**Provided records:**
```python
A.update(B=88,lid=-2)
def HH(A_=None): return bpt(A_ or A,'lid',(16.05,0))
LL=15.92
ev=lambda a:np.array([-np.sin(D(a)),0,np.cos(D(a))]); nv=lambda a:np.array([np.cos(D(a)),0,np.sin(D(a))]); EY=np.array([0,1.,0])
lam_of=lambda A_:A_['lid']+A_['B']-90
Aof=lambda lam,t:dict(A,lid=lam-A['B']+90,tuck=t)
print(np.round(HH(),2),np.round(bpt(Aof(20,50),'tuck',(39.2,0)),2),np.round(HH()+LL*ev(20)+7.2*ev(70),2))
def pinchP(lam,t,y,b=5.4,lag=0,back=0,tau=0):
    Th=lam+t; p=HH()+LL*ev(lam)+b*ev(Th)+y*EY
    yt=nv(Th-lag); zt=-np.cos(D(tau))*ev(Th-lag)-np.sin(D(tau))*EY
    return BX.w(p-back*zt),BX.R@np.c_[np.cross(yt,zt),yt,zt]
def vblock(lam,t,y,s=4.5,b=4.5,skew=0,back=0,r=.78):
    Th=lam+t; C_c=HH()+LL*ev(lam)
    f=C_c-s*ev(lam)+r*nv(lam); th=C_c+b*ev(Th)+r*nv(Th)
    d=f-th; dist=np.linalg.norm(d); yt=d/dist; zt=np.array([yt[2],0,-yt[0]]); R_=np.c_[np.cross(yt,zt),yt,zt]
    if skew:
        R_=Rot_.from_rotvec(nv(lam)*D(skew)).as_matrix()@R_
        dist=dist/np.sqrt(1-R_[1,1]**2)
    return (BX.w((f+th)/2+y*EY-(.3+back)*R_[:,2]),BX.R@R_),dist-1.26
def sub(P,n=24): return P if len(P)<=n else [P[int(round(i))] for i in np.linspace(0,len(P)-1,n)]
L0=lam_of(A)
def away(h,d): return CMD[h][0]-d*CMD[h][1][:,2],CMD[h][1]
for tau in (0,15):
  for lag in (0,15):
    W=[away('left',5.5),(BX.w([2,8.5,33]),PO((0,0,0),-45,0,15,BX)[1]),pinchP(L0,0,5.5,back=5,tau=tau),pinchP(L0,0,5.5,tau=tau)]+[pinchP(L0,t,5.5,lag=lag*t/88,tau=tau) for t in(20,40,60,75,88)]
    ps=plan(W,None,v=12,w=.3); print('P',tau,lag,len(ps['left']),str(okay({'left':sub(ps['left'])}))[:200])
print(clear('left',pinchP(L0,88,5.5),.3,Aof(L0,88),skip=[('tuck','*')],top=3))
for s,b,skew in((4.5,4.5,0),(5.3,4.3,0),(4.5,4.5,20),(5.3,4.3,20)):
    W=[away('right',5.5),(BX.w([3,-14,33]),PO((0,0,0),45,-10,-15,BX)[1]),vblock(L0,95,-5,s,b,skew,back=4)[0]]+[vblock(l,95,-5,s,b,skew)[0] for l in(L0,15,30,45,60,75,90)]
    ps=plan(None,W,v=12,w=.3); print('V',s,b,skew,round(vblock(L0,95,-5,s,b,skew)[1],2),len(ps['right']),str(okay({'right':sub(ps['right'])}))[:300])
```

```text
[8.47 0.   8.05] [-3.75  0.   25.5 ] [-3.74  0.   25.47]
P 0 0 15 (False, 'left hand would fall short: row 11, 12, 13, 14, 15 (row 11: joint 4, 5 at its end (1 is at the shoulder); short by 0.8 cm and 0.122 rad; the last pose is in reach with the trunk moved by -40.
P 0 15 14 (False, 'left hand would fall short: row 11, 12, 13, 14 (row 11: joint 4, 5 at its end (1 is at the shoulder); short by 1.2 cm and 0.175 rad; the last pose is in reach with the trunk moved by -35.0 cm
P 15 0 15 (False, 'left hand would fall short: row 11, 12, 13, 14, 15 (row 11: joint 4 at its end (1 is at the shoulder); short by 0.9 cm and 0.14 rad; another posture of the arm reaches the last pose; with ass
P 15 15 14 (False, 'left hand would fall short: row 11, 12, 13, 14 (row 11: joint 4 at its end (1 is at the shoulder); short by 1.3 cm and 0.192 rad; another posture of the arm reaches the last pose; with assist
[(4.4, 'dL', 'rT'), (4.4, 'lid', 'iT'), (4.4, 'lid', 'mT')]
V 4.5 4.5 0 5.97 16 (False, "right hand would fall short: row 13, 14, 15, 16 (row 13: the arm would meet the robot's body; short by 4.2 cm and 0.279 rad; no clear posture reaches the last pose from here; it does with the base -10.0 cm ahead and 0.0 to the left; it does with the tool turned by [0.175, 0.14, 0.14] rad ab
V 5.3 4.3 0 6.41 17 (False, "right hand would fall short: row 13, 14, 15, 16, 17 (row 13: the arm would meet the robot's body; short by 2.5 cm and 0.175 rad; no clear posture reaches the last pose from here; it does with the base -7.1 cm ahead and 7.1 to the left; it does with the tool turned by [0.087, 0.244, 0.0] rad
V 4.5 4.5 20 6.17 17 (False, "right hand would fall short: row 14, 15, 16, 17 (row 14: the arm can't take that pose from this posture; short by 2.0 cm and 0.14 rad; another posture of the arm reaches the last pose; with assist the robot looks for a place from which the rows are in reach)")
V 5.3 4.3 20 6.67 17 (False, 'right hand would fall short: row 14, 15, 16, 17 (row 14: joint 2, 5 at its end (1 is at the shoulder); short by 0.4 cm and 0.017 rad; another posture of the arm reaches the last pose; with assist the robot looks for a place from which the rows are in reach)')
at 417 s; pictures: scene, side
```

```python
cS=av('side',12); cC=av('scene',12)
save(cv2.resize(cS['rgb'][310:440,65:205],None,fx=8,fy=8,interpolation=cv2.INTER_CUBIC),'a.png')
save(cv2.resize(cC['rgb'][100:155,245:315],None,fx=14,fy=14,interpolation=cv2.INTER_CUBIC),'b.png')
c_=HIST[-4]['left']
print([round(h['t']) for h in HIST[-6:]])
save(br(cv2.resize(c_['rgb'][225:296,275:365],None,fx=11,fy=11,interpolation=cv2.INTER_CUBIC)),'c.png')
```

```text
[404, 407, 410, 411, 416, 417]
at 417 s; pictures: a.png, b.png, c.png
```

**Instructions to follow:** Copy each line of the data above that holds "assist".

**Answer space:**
P 15 15 14 (False, 'left hand would fall short: row 11, 12, 13, 14 (row 11: joint 4 at its end (1 is at the shoulder); short by 1.3 cm and 0.192 rad; another posture of the arm reaches the last pose; with assist
V 4.5 4.5 20 6.17 17 (False, "right hand would fall short: row 14, 15, 16, 17 (row 14: the arm can't take that pose from this posture; short by 2.0 cm and 0.14 rad; another posture of the arm reaches the last pose; with assist the robot looks for a place from which the rows are in reach)")
V 5.3 4.3 20 6.67 17 (False, 'right hand would fall short: row 14, 15, 16, 17 (row 14: joint 2, 5 at its end (1 is at the shoulder); short by 0.4 cm and 0.017 rad; another posture of the arm reaches the last pose; with assist the robot looks for a place from which the rows are in reach)')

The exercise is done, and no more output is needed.